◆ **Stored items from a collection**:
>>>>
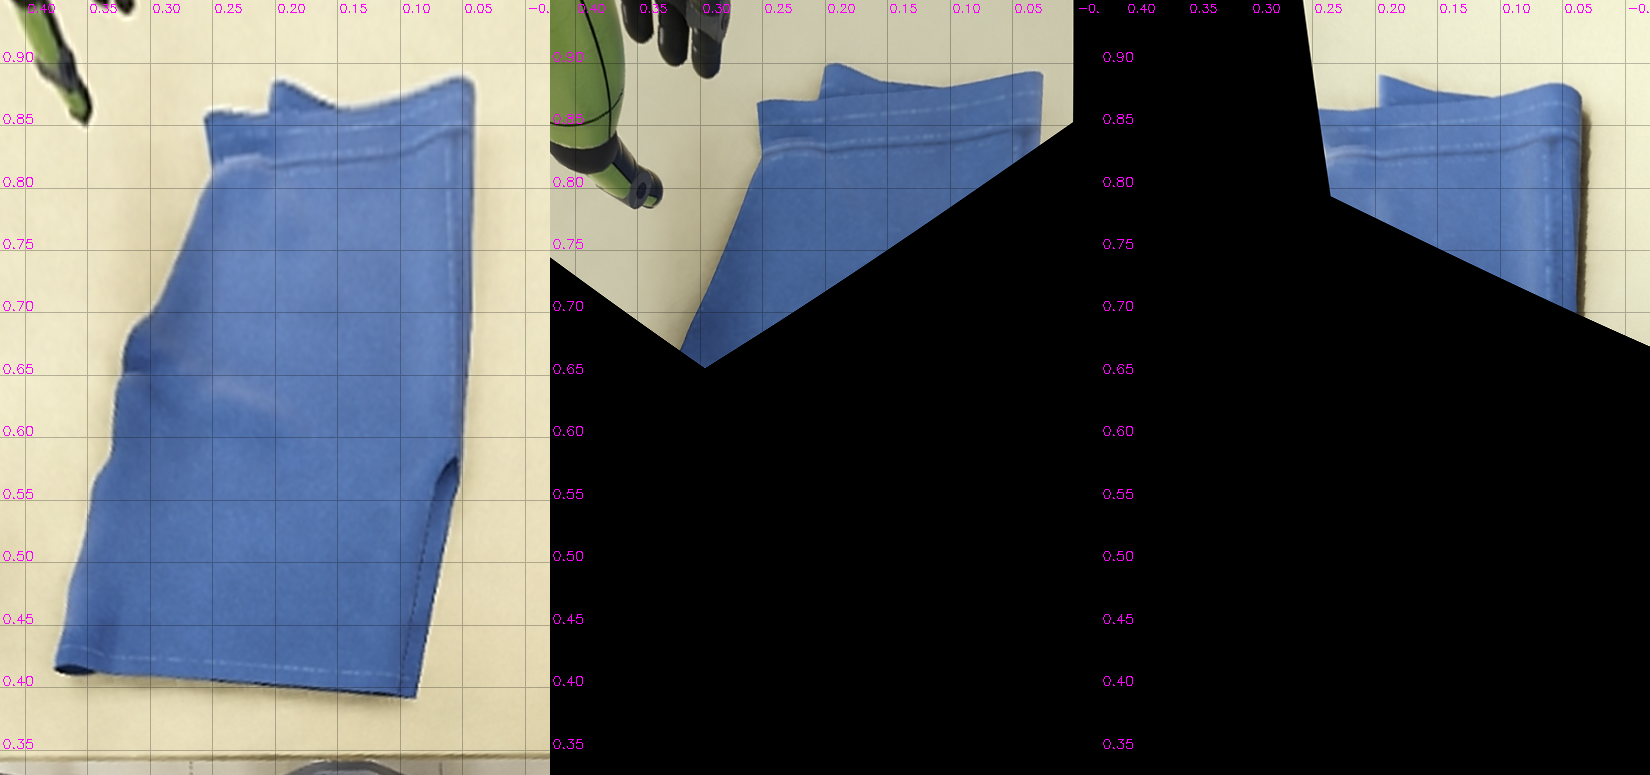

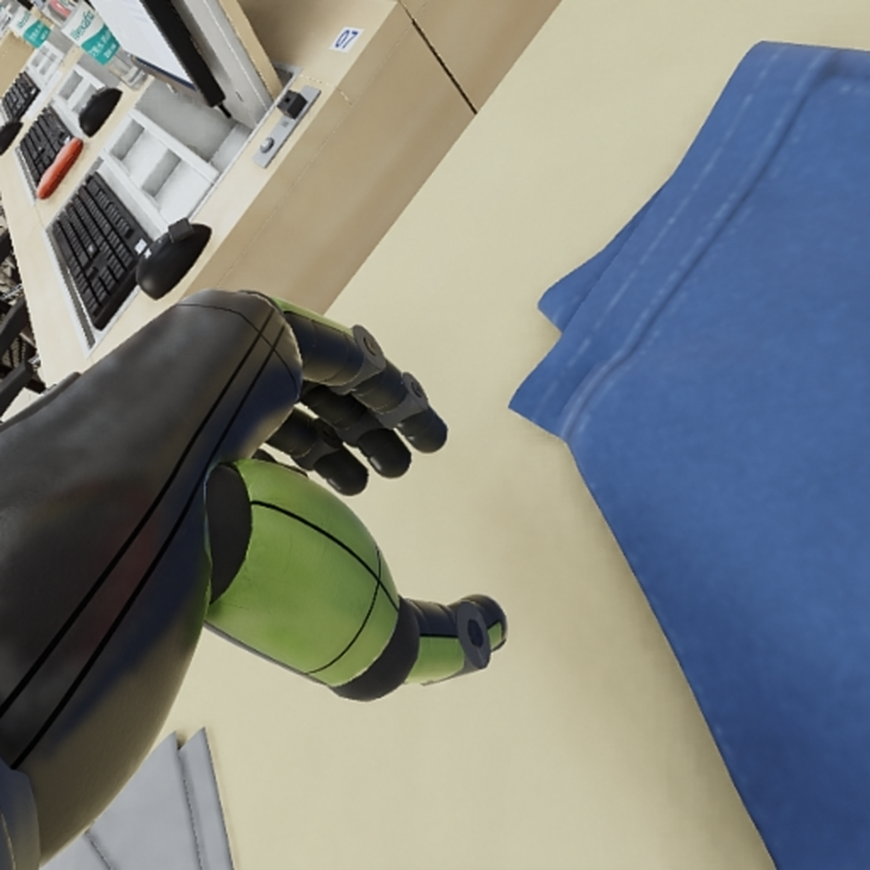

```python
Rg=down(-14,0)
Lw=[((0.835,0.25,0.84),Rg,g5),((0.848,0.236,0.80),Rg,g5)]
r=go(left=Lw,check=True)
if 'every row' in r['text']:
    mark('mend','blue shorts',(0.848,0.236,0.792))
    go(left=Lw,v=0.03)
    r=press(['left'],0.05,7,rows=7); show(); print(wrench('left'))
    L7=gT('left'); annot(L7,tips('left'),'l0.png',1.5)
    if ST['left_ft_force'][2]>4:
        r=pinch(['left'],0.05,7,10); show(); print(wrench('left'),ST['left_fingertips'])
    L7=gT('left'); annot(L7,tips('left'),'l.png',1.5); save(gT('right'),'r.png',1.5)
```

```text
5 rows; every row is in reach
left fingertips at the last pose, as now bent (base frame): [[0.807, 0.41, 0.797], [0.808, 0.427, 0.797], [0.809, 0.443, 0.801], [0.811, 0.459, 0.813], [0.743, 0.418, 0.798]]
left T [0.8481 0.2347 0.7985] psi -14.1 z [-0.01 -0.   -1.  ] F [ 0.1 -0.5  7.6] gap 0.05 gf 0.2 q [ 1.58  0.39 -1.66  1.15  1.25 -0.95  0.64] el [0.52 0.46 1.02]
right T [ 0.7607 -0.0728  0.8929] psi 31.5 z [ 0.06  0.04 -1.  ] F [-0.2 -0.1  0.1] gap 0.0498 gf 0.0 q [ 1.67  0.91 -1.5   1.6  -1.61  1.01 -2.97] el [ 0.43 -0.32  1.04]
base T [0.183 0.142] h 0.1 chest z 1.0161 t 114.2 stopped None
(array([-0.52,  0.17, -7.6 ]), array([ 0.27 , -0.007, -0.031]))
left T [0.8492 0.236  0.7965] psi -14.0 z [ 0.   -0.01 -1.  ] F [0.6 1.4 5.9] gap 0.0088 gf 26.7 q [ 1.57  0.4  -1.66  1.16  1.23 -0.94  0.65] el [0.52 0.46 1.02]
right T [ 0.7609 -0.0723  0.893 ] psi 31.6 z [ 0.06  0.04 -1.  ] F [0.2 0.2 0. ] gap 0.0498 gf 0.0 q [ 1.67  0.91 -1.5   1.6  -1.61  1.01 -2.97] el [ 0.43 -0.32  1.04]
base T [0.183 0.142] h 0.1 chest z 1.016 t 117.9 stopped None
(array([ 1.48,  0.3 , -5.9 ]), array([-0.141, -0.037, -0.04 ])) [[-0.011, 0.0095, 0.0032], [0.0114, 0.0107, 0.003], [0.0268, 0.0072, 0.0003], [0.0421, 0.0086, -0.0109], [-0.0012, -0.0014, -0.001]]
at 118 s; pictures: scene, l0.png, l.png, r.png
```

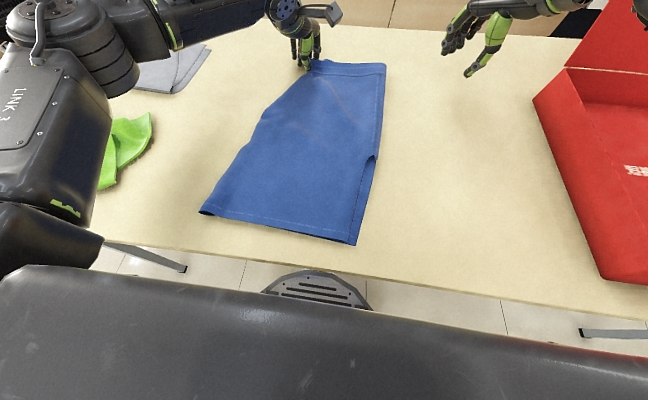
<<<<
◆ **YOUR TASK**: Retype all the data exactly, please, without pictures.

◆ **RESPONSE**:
```python
Rg=down(-14,0)
Lw=[((0.835,0.25,0.84),Rg,g5),((0.848,0.236,0.80),Rg,g5)]
r=go(left=Lw,check=True)
if 'every row' in r['text']:
    mark('mend','blue shorts',(0.848,0.236,0.792))
    go(left=Lw,v=0.03)
    r=press(['left'],0.05,7,rows=7); show(); print(wrench('left'))
    L7=gT('left'); annot(L7,tips('left'),'l0.png',1.5)
    if ST['left_ft_force'][2]>4:
        r=pinch(['left'],0.05,7,10); show(); print(wrench('left'),ST['left_fingertips'])
    L7=gT('left'); annot(L7,tips('left'),'l.png',1.5); save(gT('right'),'r.png',1.5)
```

```text
5 rows; every row is in reach
left fingertips at the last pose, as now bent (base frame): [[0.807, 0.41, 0.797], [0.808, 0.427, 0.797], [0.809, 0.443, 0.801], [0.811, 0.459, 0.813], [0.743, 0.418, 0.798]]
left T [0.8481 0.2347 0.7985] psi -14.1 z [-0.01 -0.   -1.  ] F [ 0.1 -0.5  7.6] gap 0.05 gf 0.2 q [ 1.58  0.39 -1.66  1.15  1.25 -0.95  0.64] el [0.52 0.46 1.02]
right T [ 0.7607 -0.0728  0.8929] psi 31.5 z [ 0.06  0.04 -1.  ] F [-0.2 -0.1  0.1] gap 0.0498 gf 0.0 q [ 1.67  0.91 -1.5   1.6  -1.61  1.01 -2.97] el [ 0.43 -0.32  1.04]
base T [0.183 0.142] h 0.1 chest z 1.0161 t 114.2 stopped None
(array([-0.52,  0.17, -7.6 ]), array([ 0.27 , -0.007, -0.031]))
left T [0.8492 0.236  0.7965] psi -14.0 z [ 0.   -0.01 -1.  ] F [0.6 1.4 5.9] gap 0.0088 gf 26.7 q [ 1.57  0.4  -1.66  1.16  1.23 -0.94  0.65] el [0.52 0.46 1.02]
right T [ 0.7609 -0.0723  0.893 ] psi 31.6 z [ 0.06  0.04 -1.  ] F [0.2 0.2 0. ] gap 0.0498 gf 0.0 q [ 1.67  0.91 -1.5   1.6  -1.61  1.01 -2.97] el [ 0.43 -0.32  1.04]
base T [0.183 0.142] h 0.1 chest z 1.016 t 117.9 stopped None
(array([ 1.48,  0.3 , -5.9 ]), array([-0.141, -0.037, -0.04 ])) [[-0.011, 0.0095, 0.0032], [0.0114, 0.0107, 0.003], [0.0268, 0.0072, 0.0003], [0.0421, 0.0086, -0.0109], [-0.0012, -0.0014, -0.001]]
at 118 s; pictures: scene, l0.png, l.png, r.png
```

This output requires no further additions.